Holding Units in an Investment Fund
A clear instance of such a contradiction is the case of full and complete proprietary and control rights. According to Regulation 21(a), “An institutional investor shall hold an asset only if its right in it is a proprietary right, including the perpetual lease right, its control over the asset is direct, full and complete, and there is no lien or mortgage on the asset.” In practice, this regulation states that an Israeli institutional investor may hold its units in an investment fund only if these units are under its full and complete ownership and control.

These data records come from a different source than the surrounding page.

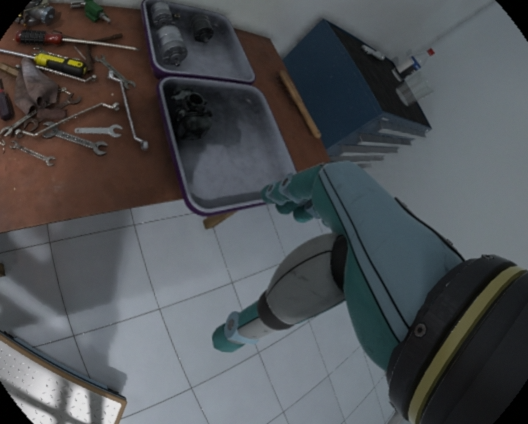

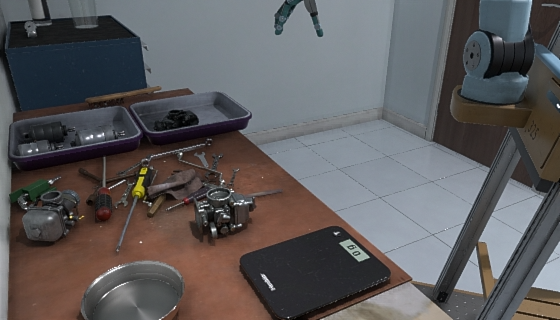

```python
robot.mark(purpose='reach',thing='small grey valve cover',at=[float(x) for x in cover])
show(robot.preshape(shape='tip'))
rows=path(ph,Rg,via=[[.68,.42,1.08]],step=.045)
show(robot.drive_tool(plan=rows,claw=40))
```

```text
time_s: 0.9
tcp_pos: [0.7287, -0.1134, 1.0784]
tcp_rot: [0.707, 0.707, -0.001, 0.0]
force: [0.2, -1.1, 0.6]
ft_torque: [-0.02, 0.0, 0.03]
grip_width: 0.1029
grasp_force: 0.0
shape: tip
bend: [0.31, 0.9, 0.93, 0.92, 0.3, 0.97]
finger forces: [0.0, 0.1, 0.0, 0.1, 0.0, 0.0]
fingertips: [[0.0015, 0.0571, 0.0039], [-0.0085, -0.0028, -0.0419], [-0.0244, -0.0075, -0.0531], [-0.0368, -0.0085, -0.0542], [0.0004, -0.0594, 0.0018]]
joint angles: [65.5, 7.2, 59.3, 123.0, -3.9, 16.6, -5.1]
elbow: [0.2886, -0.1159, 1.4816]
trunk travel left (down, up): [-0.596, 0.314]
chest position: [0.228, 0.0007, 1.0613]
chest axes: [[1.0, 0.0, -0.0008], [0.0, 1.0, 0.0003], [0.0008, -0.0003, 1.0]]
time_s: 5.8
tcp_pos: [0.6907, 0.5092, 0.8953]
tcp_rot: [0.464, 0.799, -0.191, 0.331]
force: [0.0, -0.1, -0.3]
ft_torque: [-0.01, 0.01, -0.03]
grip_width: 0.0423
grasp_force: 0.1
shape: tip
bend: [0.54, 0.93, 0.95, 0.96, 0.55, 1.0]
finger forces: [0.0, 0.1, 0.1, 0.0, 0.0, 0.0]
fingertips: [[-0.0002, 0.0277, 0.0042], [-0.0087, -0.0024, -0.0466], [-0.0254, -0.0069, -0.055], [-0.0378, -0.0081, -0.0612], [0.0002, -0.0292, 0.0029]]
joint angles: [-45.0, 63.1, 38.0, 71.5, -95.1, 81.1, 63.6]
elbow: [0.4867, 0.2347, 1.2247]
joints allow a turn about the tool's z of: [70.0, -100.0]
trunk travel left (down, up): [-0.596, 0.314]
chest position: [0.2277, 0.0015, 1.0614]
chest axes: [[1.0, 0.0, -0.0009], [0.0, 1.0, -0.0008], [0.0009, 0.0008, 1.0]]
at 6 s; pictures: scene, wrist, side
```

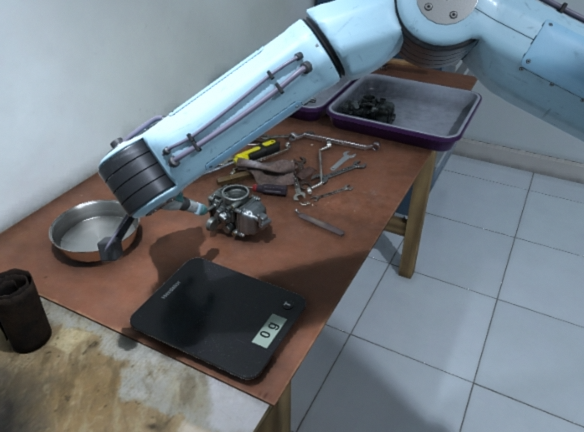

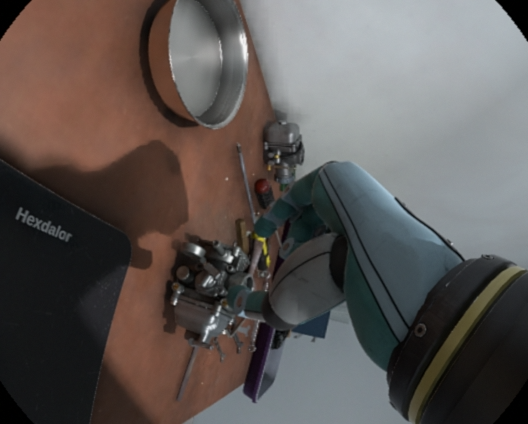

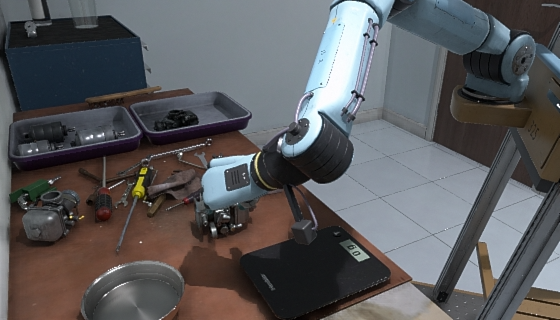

However, the typical documentation of investment funds is inconsistent with this requirement. Investment funds tend to make transfers of units of these funds to third parties contingent upon the approval of fund managers, because fund managers reserve the right to determine the identities of investors in their funds. This practice by investment funds of restricting transfers of units in funds may cause an institutional investor to violate the regulations, since the regulatory requirement of “full and complete control” can be interpreted as requiring Israeli institutional investors to ensure their right to sell their units in the investment funds and not to agree to grant fund managers the power to prevent them from transferring their units to third parties.
Interpreting the Regulation
According to this interpretation of the regulation, there must be no restriction on the rights of Israeli institutional investors to sell their units in a fund, since, if an Israeli institutional investor is the owner with full and complete control over these units, it must also hold the right to sell its units in a fund at any time. In other words, the regulatory authority may consider fund managers’ power to prevent the sale of units in the fund as detracting from the “full and complete ownership” within the context of the regulation.
The Court’s Position
This interpretative approach is not merely theoretical. Support for it can be found from inferences in case law. In a 1991 District Court (Tel-Aviv) ruling, the court held that the legislative authority’s objective in the regulation is to ensure the liquidity of a financial entity’s assets so that, when necessary, if the financial entity encounters cash flow difficulties, it may dispose of these assets. Therefore, and in light of the fact that restrictions on transfers may make it difficult for institutional investors to liquidate their units in the funds, Israeli institutional investors must not be subject to these restrictions on transfers.
The Pragmatic Solutions
Normally, managers of private equity funds have considerable interest in assisting their investors to effectuate transfers of units. This is in order to maintain good relations with investors and support the value of the fund’s units in the secondary market. For this reason, it is usually quite easy for fund managers to agree to undertake not to refuse approval of such transfers for unreasonable reasons. This undertaking, included in the side letters to Israeli institutional investors, provides some degree of a practical transfer right. This is one of several solutions to reconcile between the understandable desire of fund managers to determine the identities of investors in their funds and the provisions of the regulatory regulation as interpreted by some institutional investors in Israel.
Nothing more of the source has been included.